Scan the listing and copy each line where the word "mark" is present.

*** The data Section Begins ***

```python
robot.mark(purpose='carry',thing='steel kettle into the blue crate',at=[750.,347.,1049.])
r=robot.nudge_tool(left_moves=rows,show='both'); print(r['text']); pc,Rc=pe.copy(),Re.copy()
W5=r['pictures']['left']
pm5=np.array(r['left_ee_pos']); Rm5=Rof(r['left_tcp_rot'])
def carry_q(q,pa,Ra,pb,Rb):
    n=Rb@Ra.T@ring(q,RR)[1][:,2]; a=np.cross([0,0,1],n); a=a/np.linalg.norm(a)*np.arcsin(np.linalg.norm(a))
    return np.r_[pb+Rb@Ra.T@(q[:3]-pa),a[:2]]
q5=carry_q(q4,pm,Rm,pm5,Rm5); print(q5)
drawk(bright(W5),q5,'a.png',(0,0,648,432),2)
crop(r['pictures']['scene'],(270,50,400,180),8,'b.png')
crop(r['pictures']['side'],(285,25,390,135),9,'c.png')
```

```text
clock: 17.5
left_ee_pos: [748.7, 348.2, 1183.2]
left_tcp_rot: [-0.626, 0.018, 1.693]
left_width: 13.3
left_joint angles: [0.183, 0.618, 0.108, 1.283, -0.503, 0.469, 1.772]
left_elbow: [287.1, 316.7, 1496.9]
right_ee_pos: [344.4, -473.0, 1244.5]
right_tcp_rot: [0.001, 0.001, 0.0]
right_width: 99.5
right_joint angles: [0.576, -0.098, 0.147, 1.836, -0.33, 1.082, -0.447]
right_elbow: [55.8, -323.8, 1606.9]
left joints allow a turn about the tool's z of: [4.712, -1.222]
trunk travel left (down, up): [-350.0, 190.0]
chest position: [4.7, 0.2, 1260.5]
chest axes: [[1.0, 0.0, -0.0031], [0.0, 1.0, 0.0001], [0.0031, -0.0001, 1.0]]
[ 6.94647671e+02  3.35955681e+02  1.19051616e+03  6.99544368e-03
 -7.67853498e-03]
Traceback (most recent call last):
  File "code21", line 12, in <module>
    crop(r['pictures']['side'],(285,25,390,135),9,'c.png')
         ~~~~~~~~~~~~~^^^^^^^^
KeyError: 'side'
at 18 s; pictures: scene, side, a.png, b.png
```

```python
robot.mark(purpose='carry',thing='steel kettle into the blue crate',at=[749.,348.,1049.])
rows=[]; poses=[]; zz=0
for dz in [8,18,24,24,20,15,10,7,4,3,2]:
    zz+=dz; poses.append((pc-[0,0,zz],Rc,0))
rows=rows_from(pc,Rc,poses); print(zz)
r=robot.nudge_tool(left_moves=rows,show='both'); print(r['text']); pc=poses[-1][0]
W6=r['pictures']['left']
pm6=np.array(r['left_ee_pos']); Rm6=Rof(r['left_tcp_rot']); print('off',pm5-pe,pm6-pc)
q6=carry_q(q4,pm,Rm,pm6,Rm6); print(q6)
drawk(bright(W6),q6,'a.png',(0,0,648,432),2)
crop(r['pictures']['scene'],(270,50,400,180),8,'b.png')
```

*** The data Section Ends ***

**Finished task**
robot.mark(purpose='carry',thing='steel kettle into the blue crate',at=[750.,347.,1049.])
robot.mark(purpose='carry',thing='steel kettle into the blue crate',at=[749.,348.,1049.])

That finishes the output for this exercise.